Shoesmart.co.id JAKARTA – Kinerja saham PT Bank Central Asia Tbk (BBCA) menunjukkan penguatan signifikan pada perdagangan Kamis, 11 September 2025. Emiten perbankan raksasa milik Grup Djarum ini berhasil menutup sesi dengan kenaikan 0,64%, menempatkan harga sahamnya di level Rp 7.850 per saham. Meskipun dibuka pada posisi Rp 7.900, saham BBCA sempat menyentuh level tertinggi harian di Rp 7.950 per saham, menandakan adanya minat beli yang cukup solid.

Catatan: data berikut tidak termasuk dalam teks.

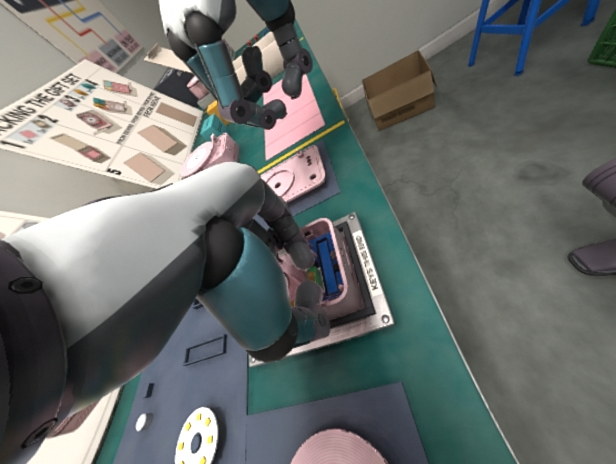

Namun, di balik penguatan harian tersebut, tekanan terhadap pergerakan harga saham BBCA secara keseluruhan masih terasa. Data dari Stockbit mengungkapkan bahwa dalam satu pekan terakhir, saham Bank Central Asia terkoreksi 1,88%. Kondisi ini diperparah oleh aksi jual bersih investor asing yang masif, mencapai angka Rp 3,90 triliun. Lebih jauh, sejak awal tahun, penurunan harga saham BBCA telah mencapai 20,71%, menggambarkan tantangan yang dihadapi oleh salah satu bank terbesar di Indonesia ini.
Menyikapi kondisi ini, M. Nafan Aji Gusta, seorang Senior Market Analyst dari Mirae Asset Sekuritas, memberikan pandangannya. Menurutnya, posisi saham BBCA saat ini terbilang undervalued atau di bawah nilai intrinsiknya. Meskipun demikian, Nafan mencatat adanya sinyal positif di mana harga BBCA mulai menunjukkan apresiasi, meskipun masih terpaut jauh dari estimasi nilai wajarnya. Secara fundamental, ia menegaskan bahwa Bank Central Asia tetap merupakan entitas yang sangat solid.
Lebih lanjut, Nafan mengidentifikasi adanya katalis positif yang berpotensi mendorong kinerja BBCA. Katalis tersebut berasal dari kebijakan inovatif yang digulirkan oleh Menteri Keuangan, Purbaya Yudhi Sadewa. “Menurut pandangan saya, BBCA setidaknya memperoleh dukungan signifikan dari dinamika liquidity injection yang dilakukan oleh Menkeu Purbaya Yudhi Sadewa,” ungkapnya pada Kamis, 11 September 2025, menyoroti dampak positif dari suntikan likuiditas tersebut.
Dalam upaya memperkuat sentimen pasar dan mengembalikan kepercayaan investor, Nafan menyarankan agar BBCA mempertimbangkan langkah strategis berupa buyback saham. Rekomendasi ini didasarkan pada fakta bahwa harga saham BBCA saat ini masih berada di bawah Rp 8.000 per saham, sebuah level yang dinilai menarik untuk aksi korporasi tersebut. Ia meyakini bahwa dengan fundamental perseroan yang kuat dan pertumbuhan Dana Pihak Ketiga (DPK) yang konsisten, buyback saham akan menjadi instrumen efektif untuk mendorong harga saham BBCA agar kembali merefleksikan nilai fundamentalnya yang sebenarnya.
Secara teknikal, Nafan juga optimistis terhadap prospek jangka panjang saham BBCA. “Kalau secara teknikal, target harga BBCA dalam jangka panjang seharusnya bisa mencapai angka lima digit dari pergerakan sahamnya saat ini,” ujar Nafan, memberikan proyeksi pertumbuhan yang menjanjikan.
Selain faktor-faktor tersebut, Nafan menyoroti konsistensi BBCA dalam menerapkan prinsip Good Corporate Governance (GCG) sebagai modal kuat. Dengan tata kelola perusahaan yang baik, ia meyakini peluang pemulihan harga saham akan semakin terbuka lebar, terutama jika perseroan berani mengambil langkah-langkah strategis yang diusulkan. Implementasi kebijakan ini, menurutnya, juga berpotensi signifikan untuk menekan tekanan jual bersih investor asing (net foreign sell) terhadap saham BCA di masa mendatang, sehingga stabilitas harga saham dapat lebih terjaga.